Says Holland Rose, quoting Thiers, this Egyptian expedition was "the rashest attempt history records." Napoleon was left in Egypt with the Turks gathering against him and his army infected with the plague. Nevertheless, with a stupid sort of persistence, he went on for a time with this Eastern scheme. He gained a victory at Jaffa, and, being short of provisions, massacred all his prisoners. Then he tried to take Acre, where his own siege artillery, just captured at sea by the English, was used against him. Returning baffled to Egypt, he gained a brilliant victory over a Turkish force at Aboukir, and then, deserting the army of Egypt—it held on until 1801, when it capitulated to a British force—made his escape back to France (1799), narrowly missing capture by a British cruiser off Sicily.

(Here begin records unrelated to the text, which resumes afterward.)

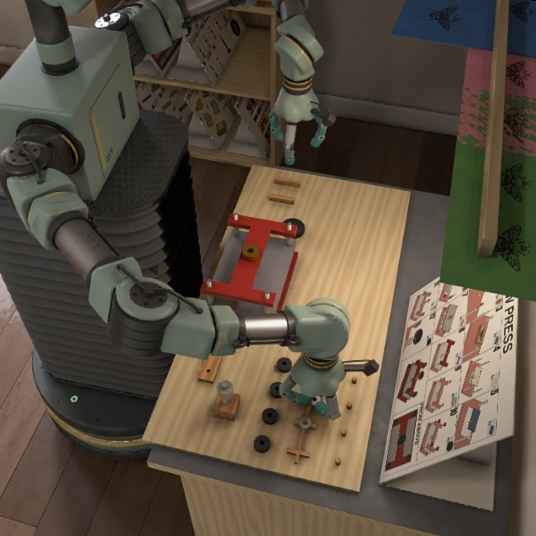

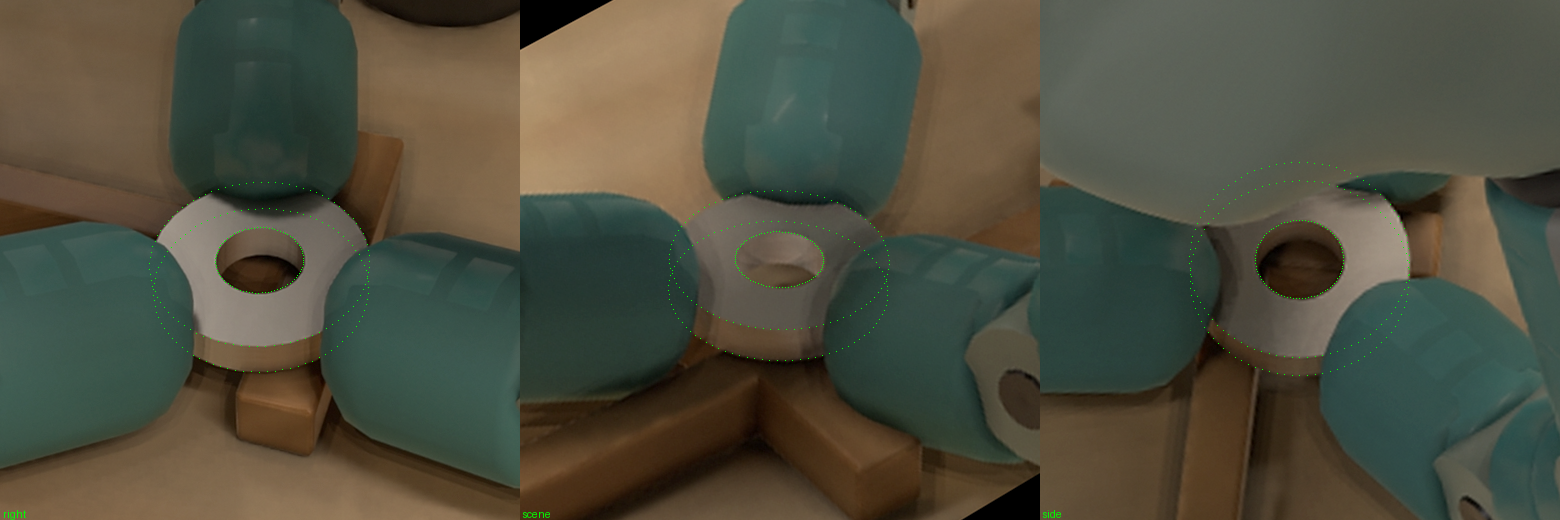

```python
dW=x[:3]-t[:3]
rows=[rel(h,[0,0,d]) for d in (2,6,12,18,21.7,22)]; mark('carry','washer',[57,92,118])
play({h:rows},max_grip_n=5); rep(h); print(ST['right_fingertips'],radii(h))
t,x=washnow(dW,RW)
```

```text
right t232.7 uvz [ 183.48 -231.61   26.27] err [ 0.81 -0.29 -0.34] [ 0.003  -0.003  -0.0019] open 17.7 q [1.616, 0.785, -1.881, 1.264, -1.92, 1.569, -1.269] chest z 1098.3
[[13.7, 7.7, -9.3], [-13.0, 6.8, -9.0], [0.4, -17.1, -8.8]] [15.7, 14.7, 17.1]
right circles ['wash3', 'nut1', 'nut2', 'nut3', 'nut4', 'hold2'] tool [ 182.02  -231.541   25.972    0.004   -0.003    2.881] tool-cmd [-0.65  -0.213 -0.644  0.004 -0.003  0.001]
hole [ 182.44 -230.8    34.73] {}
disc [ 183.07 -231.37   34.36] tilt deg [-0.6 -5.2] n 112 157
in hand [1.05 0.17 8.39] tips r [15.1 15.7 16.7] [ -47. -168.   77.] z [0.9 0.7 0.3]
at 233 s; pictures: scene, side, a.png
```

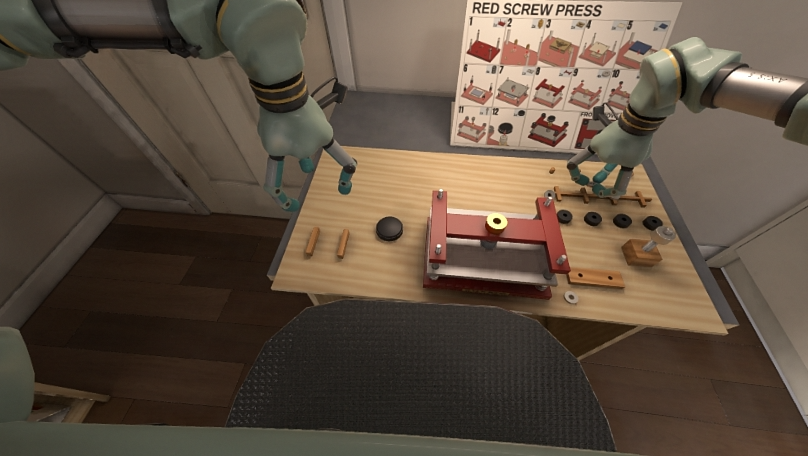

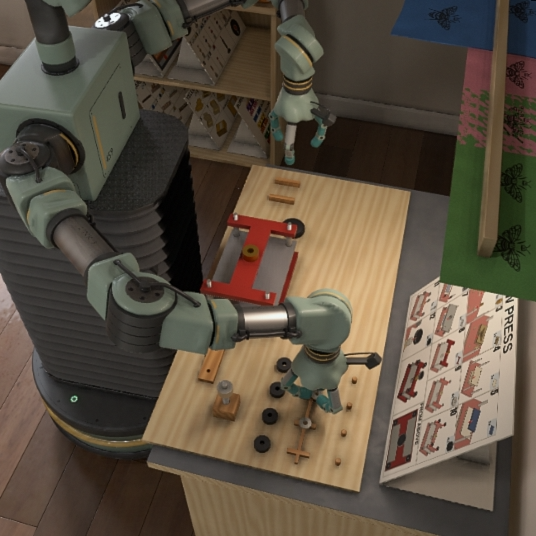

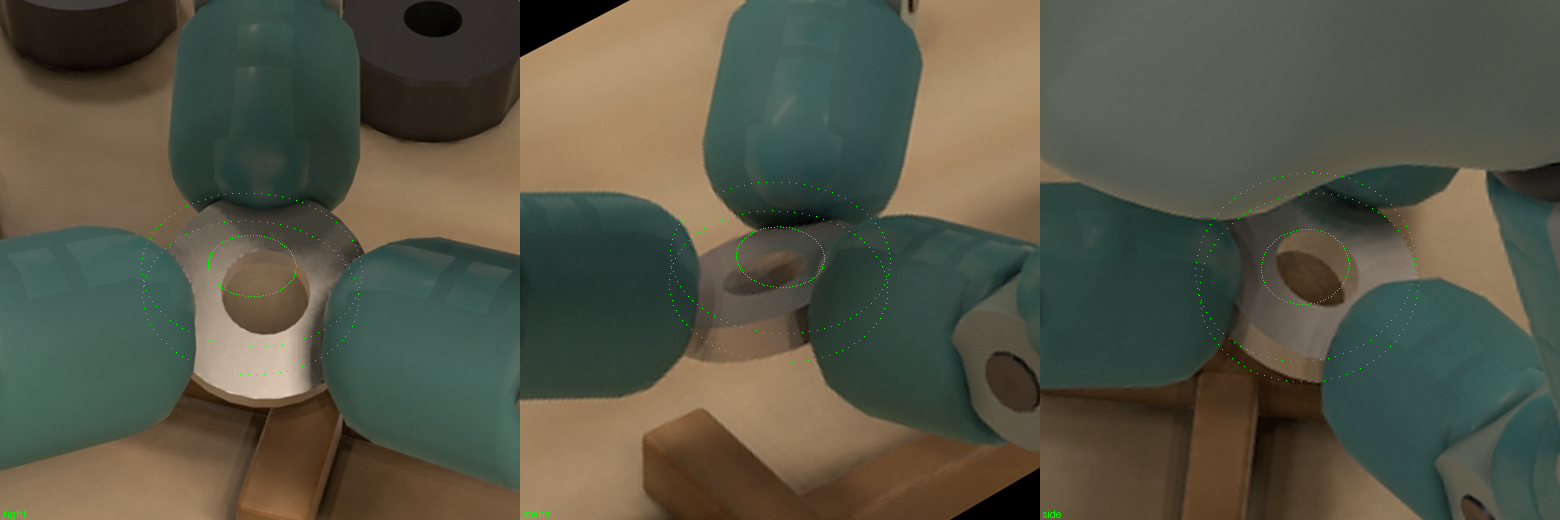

Here was muddle and failure enough to discredit any general—had it been known. But the very British cruisers which came so near to catching him, helped him by preventing any real understanding of the Egyptian situation from reaching the French people. He could make a great flourish over the battle of Aboukir and conceal the shame and loss of Acre. Things were not going well with France just then. There had been military failures at several points; much of Italy had been lost, Bonaparte's Italy, and this turned men's minds to him as the natural saviour of that situation; moreover, there had been much peculation, and some of it was coming to light; France was in one of her phases of financial scandal, and Napoleon had not filched; the public was in that state of moral fatigue when a strong and honest man is called for, a wonderful, impossible healing man who will do everything for everybody. People, poor lazy souls, persuaded themselves that this specious young man with the hard face, so providentially back from Egypt, was the strong and honest man required—another Washington.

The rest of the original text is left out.